Line sectional view, Figure 9 is an equivalent circuit diagram of the above laminated transformer,
Fig. 10 is a plan view showing each insulating layer before lamination in the first conventional example, Fig. 11 is an explanatory diagram showing the stray capacitance generated in the same laminated transformer, and Fig. 12 is a plan view of the second conventional example. FIG. 13 is a plan view showing each insulating layer before lamination, and a sectional view of a laminated transformer formed by laminating the above insulating layers. 2A to 2C, 3A to 3C...Insulating layers 5A to 5C, eA to 6C... Wire electrodes 8b, 9b, 1
2b, 13b...Through hole connector, 1. L6... Coil elements 22A to 22D, 23A to 23C... Insulating layer 25A to
25D, 2f3A to 26C... coil electrodes 29b, 30
b, 33b, 34b...Through hole connector

Claims (1)

[Claims] (1) A plurality of insulating layers of the first type and the second type each each having a coil electrode of less than one turn formed by a conductor film are laminated, and the coil electrodes of each of the first type insulating layers are connected to each other.

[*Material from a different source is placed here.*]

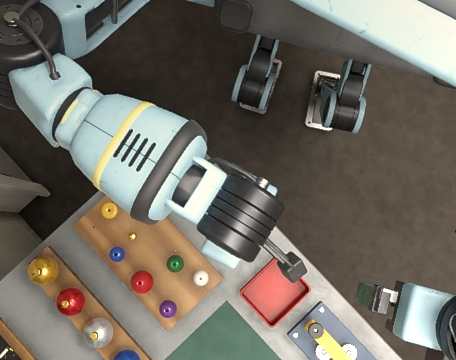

In a laminated transformer, a first coil element is formed in a spiral shape, and a second coil element is formed in a spiral shape by connecting the coil electrodes of each of the second type insulating layers. The first type of insulation layer and the second type of insulation layer are alternately laminated except for the insulation layer forming the output part, and conduction is established between the front and back of each insulation layer between the first type and the second type of insulation layer. A connector is provided, and the coil electrodes of the first type of insulation layer are connected to each other via the connector provided on the second type of insulation layer to form a first coil element, and the first type of insulation layer is A laminated transformer characterized in that a second coil element is formed by connecting coil electrodes of a second type of insulating layer to each other via a provided connector.